Мне приходится нехотя выполнять капризы Сэм, хотя, с приоткрытым окном мне было комфортнее, свежее. Да и ко всему прочему, слышать шум ветра гораздо приятнее, чем мысли моей спутницы, сказанные вслух. Особенно те, которые заставляют меня думать о нашем дальнейшем расставании. Лучше бы я их не слышал.

Двадцать минут назад мы проехали то самое место, где я вырос. Там, где ничего не осталось, кроме хороших воспоминаний. Плохие, связанные с отцом и тем, что случилось, я тщетно пытаюсь забыть. И вот мы подъезжаем к той самой развилке на шоссе. Прямо — город, в котором я жил год назад на съемной квартире. Там теперь живет мать Джуди. Когда все закончится (и главное — если всё получится вообще), я навещу эту женщину и помогу ей всем, чем смогу. Не знаю, почему сейчас задумался об этом. Может, потому что так надо. Так будет правильно. К тому же, частичка меня хочет помочь ей.

Направо — город, в котором живёт семья Саманты, вернее, то, что от неё осталось. Девушка яростно машет рукой в правую сторону, а я киваю головой, мол, с первого раза понял, куда мне следует свернуть. Через каких-то сто двадцать минут нам предстоит кропотливая и очень рискованная работа. Нам необходимо продумать план до мельчайших деталей, а лучше несколько исходов событий, чтобы не было проблем.

— Я думаю, наш дом под охраной, — рассуждает Сэм, открывая пакет кукурузных палочек. Она опять вздумала намусорить в машине, как здорово!

— Твоя мать, что, наёмный убийца? — смеюсь я. — Это лишнее. Думаю, дом пустует, как твоя голова.

— А вот и нет! — возмущается моя спутница. — И твои шутки выше шеи меня обижают.

— Прости, — я смеюсь, — Сэм, мы ведь не продумали план.

— Нет никакого плана, — отвечает она, — просто заходим и забираем наши деньги.

Кивком я даю ей понять, что, вроде как согласен с её словами. Но вдруг что-то пойдёт не так?

— Сэм, — начинаю я, но она машет рукой.

— Нет. Все просто. Заходим, берём деньги, выходим. Я знаю, как можно попасть внутрь. Мать не догадывается об этом проходе. Вернее, может, и догадывается, но, думаю, она понятия не имеет, что мне хватит смелости зайти туда. В детстве я боялась подвалов. Особенно нашего. Он такой…

Меня прорывает на смех. Вроде, детский страх подвалов, темноты, монстров и прочей ерунды — это вполне нормально, но слышать такое от Саманты… Я не знаю, как вам объяснить сейчас мой смех, но то, как эмоционально она рассказывает о подвале, с каким ужасом на глазах, это просто надо видеть.
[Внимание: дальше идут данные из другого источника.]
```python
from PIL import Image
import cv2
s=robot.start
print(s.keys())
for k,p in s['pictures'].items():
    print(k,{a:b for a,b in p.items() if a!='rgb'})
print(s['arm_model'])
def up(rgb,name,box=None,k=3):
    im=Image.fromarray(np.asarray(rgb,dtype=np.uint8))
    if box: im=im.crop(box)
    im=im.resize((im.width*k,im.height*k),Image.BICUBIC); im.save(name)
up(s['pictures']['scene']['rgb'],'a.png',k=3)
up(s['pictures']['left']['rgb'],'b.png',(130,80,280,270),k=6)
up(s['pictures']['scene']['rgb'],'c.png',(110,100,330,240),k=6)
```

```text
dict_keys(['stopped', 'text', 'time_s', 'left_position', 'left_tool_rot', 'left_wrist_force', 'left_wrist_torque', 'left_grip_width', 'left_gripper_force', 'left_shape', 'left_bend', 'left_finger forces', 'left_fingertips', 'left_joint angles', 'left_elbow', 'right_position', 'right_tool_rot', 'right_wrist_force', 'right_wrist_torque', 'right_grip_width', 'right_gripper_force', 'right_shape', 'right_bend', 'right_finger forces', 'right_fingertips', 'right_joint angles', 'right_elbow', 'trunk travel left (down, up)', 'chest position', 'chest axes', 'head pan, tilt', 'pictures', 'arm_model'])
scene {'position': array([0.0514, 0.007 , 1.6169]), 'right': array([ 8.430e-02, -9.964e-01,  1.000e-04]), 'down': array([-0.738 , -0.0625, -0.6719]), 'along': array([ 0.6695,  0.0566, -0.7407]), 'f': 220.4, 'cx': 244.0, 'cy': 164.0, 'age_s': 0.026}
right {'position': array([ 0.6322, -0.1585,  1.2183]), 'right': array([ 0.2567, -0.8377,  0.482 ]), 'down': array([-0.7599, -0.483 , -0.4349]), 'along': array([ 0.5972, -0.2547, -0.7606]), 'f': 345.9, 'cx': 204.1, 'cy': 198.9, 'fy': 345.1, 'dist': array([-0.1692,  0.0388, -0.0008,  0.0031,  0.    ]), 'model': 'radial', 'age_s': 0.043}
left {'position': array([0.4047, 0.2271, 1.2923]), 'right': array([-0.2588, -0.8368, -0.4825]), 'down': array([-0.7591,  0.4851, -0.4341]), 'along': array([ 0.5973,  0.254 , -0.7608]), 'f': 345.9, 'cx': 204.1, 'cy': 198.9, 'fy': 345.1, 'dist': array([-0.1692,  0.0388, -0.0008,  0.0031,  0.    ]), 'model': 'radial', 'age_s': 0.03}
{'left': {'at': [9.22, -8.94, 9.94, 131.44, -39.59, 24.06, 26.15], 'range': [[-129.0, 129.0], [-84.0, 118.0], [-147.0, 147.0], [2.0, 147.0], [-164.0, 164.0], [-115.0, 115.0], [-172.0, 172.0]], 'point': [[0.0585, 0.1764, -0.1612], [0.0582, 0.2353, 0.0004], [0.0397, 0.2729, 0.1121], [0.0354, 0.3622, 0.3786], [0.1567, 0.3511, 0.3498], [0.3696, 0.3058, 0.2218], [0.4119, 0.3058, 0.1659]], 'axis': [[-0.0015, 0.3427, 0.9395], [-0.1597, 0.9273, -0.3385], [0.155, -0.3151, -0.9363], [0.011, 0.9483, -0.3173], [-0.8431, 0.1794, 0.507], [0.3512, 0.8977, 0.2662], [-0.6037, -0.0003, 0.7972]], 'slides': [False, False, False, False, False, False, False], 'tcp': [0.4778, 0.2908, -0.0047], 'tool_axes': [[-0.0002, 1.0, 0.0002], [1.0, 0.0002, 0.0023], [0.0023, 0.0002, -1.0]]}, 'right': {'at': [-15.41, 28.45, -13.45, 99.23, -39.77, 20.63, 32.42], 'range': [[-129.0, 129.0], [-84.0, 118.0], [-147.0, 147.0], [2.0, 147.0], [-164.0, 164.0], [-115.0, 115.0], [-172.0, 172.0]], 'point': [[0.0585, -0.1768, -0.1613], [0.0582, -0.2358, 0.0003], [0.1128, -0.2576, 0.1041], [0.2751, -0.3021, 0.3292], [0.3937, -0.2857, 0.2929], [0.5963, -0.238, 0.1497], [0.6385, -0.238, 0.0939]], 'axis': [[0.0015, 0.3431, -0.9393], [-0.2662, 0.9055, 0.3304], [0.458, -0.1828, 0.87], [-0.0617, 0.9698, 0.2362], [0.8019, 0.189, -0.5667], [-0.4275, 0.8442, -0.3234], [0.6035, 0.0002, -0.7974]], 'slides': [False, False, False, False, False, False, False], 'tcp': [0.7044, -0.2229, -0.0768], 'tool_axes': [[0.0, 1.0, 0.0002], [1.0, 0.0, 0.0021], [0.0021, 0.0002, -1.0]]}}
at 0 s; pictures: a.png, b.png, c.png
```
— Пошёл ты! — шипит она. — Подвал действительно страшный. Однажды я спустилась туда. Мы с братом играли в «Прятки». В темноте я запуталась в вещах, которые висели на верёвке. Я очень сильно испугалась, Кью, это тебе не шуточки.

Мне приходится вновь подавить смешок. Она сейчас вполне серьезна. Поэтому я сгребаю всю свою волю в охапку и молчу. Киваю так, будто все понимаю, и внимательно её слушаю. Сэм рассказывает о подвале, о своём детстве, о брате, и мы не замечаем, как летит время. Рука девушки то и дело показывает, куда мне следует повернуть на этот раз. Но она делает это так непринуждённо, что мы даже не замечаем. Я просто еду, а она веселит меня своими историями. На самом деле, я завидую Сэм, у неё всё-таки было хорошее детство, ну, по крайней мере, до десяти лет уж точно. С десяти лет её мать начала засовывать в её портфель травку, чтобы та подсаживала на наркотики своих одноклассников. Я удивлён, что эта авантюра не всплыла наружу ещё в глубоком детстве Саманты.

— Значит, ты хороший дилер? Ни разу не попалась? — спрашиваю я с намёком.